TV Satirizes TV, But Ignores Truth: A Look at MY ADVENTURES IN TELEVISION

Welcome to another Wildcard Wednesday! As Sitcom Tuesdays have been exploring The Larry Sanders Show (1992-1998, HBO), this entry examines a thematically similar series created and executive produced by Peter Tolan, one of the most prolific scribes on Larry Sanders and the writer credited for many of its best episodes. This week, we’re looking at Wednesday 9:30 (8:30 Central), which aired for two weeks on ABC in the spring of 2002 before being yanked from the schedule and returning nearly two months later in May as My Adventures In Television, when four more episodes were scheduled — but only three aired. I’ve seen all five broadcast installments of this multi-titled series (I’ll refer to it as the second title, because it aired one week longer under that name), and while there are too few offerings available to choose a list of favorites, for the sake of your critical pleasure, I’ve selected one episode to share below.
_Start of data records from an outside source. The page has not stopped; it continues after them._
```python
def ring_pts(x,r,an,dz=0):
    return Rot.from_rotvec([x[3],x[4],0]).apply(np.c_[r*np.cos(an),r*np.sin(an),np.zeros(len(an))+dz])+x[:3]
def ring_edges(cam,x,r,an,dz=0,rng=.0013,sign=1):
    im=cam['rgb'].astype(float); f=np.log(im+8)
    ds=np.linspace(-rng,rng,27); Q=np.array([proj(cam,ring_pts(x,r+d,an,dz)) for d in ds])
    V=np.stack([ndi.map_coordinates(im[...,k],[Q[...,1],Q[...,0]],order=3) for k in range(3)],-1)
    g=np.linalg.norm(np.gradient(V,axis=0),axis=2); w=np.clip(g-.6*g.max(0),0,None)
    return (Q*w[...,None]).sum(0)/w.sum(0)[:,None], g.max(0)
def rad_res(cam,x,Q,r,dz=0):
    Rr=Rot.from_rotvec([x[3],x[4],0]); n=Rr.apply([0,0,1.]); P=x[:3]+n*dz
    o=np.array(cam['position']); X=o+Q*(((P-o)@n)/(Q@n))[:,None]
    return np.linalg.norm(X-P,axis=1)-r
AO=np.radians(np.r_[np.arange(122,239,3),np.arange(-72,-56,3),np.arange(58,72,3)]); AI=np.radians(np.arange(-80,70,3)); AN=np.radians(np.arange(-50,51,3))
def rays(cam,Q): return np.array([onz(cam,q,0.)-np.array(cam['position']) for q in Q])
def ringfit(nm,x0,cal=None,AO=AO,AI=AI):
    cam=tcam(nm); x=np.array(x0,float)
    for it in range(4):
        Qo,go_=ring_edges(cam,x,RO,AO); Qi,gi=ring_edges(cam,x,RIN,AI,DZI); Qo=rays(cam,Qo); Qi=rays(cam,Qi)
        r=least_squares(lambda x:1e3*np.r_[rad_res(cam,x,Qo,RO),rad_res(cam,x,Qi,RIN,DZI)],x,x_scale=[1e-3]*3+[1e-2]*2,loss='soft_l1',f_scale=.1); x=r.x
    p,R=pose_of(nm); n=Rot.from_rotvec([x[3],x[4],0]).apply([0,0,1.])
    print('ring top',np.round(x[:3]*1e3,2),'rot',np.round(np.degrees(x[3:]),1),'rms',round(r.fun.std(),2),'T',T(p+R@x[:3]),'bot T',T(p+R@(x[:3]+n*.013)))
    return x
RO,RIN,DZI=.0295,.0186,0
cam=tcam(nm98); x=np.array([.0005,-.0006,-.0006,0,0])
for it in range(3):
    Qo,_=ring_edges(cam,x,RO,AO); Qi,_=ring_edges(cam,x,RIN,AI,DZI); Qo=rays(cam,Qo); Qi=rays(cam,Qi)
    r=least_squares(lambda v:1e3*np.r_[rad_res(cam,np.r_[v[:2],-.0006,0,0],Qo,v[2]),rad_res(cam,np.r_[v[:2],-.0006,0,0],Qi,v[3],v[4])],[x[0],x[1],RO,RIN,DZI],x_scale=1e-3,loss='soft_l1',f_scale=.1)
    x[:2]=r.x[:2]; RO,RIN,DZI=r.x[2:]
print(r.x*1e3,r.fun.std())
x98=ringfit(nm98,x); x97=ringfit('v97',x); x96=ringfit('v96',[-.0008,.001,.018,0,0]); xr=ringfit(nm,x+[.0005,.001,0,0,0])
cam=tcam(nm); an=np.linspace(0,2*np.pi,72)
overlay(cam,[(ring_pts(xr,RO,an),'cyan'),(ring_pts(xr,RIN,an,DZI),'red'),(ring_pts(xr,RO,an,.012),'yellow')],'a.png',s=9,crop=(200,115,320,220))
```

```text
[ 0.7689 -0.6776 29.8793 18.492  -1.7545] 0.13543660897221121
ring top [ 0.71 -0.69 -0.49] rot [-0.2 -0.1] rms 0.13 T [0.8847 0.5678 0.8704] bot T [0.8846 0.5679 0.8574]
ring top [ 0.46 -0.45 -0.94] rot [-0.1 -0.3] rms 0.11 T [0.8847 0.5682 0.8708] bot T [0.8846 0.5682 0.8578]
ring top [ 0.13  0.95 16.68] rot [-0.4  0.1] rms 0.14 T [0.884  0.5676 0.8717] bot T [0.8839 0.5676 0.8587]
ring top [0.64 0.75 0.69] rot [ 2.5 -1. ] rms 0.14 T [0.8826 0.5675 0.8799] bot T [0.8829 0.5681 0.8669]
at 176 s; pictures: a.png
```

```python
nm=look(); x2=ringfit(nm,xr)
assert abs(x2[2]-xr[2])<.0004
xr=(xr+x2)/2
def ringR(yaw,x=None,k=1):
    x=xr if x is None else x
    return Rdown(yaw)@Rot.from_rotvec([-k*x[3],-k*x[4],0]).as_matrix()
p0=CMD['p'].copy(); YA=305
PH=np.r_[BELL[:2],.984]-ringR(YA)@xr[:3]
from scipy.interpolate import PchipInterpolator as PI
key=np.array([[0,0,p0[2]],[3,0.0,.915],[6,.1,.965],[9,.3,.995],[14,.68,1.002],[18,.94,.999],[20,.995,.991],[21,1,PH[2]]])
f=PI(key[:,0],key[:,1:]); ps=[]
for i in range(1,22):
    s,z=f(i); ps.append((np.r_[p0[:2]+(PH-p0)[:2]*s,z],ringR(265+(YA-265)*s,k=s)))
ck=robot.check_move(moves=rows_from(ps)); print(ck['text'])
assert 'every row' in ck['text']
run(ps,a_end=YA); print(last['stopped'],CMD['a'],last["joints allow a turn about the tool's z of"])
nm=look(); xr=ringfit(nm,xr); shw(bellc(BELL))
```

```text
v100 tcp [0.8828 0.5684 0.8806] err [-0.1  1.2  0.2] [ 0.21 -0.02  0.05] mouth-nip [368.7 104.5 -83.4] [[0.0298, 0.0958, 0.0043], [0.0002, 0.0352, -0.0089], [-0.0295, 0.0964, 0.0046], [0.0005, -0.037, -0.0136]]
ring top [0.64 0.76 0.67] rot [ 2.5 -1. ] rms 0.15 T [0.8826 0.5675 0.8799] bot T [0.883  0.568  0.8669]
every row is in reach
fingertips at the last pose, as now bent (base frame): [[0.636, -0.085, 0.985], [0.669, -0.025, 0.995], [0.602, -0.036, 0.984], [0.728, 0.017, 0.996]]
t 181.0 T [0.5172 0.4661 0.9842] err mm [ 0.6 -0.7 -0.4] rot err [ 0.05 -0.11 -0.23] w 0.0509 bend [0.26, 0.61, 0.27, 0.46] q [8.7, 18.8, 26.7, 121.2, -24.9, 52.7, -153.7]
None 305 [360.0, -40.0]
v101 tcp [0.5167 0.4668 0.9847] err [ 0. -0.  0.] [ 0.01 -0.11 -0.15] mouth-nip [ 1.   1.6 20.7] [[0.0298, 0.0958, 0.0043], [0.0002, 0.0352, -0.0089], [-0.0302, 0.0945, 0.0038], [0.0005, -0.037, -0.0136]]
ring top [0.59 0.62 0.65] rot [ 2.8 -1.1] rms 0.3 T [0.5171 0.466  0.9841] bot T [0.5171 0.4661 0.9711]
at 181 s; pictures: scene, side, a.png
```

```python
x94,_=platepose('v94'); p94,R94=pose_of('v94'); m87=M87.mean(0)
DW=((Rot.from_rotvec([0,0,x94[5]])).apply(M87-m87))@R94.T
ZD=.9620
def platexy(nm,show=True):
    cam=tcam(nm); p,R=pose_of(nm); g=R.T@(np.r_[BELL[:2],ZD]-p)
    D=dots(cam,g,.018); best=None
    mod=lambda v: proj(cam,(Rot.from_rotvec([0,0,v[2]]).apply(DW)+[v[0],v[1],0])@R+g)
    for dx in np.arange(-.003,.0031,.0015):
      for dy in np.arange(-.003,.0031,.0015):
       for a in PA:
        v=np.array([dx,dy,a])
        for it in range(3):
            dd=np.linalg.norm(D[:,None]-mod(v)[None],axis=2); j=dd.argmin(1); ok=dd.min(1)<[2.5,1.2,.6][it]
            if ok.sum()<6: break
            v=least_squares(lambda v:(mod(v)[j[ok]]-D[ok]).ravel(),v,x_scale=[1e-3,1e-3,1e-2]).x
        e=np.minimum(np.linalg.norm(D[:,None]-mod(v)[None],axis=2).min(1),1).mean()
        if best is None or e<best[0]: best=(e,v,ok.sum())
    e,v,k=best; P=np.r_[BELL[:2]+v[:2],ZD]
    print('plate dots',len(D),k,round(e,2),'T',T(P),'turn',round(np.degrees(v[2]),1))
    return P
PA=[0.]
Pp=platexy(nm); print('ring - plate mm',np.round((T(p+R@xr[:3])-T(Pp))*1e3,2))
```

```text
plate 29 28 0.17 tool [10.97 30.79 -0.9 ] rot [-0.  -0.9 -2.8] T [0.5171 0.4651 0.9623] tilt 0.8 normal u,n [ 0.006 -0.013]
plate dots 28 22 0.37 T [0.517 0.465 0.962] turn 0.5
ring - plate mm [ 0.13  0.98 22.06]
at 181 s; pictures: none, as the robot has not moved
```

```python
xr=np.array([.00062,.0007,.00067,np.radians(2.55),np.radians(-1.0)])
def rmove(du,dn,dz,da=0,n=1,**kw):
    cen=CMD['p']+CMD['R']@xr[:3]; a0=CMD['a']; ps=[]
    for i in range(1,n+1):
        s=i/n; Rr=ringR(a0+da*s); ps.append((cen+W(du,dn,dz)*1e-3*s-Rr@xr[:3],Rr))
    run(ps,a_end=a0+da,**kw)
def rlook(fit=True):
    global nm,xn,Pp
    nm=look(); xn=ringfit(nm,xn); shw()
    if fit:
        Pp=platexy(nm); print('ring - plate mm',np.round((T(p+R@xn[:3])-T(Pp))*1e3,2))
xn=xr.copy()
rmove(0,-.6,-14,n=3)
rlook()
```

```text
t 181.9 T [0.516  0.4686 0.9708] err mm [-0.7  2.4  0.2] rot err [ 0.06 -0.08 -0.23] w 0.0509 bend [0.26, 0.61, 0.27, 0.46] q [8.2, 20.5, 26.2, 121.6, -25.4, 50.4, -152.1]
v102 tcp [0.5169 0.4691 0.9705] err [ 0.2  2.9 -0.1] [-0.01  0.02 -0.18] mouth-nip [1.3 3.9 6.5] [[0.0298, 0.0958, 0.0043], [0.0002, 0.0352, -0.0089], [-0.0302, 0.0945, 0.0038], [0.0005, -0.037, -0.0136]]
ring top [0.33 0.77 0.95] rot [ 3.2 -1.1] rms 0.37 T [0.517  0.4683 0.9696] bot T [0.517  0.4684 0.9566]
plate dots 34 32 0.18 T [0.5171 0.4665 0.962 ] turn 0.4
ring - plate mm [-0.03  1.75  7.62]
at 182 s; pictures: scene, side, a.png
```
Set in the world of network television at the fictional IBS (yes, get it?), the series is centered around idealistic juvenile executive David Weiss (Ivan Sergei), whose first day of work launches the pilot. He soon finds IBS to be a world of questionable morality, propagated by the likes of the ruthlessly ambitious Senior VP of Programming, Mike McClaren (James Michael McCauley), the vapid and air-headed VP of Comedy Development, Lindsay Urich (Melinda McGraw), and the reasonable but unqualified “token” black executive, Joanne Walker (Sherri Shepherd), who’s now serving as VP of Programming. Ed Begley, Jr. plays their boss, the bumbling and tasteless Network President, Paul Weffler, while John Cleese is everyone’s boss, Red Lansing, the owner of IBS. Lori Laughlin recurs as herself, playing the female lead from one of the network’s sitcoms, while opportunities occur, as in The Larry Sanders Show, for starry cameos by folks like John Ritter and even Garry Shandling himself. Aside from Tolan, who was coming off The Job (2001-2002, ABC), series writers included Co-EP Daphne Pollon (Murphy BrownStyle & Substance, Love & Money), along with Supervising Producers Jenji Kohan (Mad About You, Weeds, Orange Is The New Black) and Mike Martineau (Larry Sanders, Mad About You, The Job).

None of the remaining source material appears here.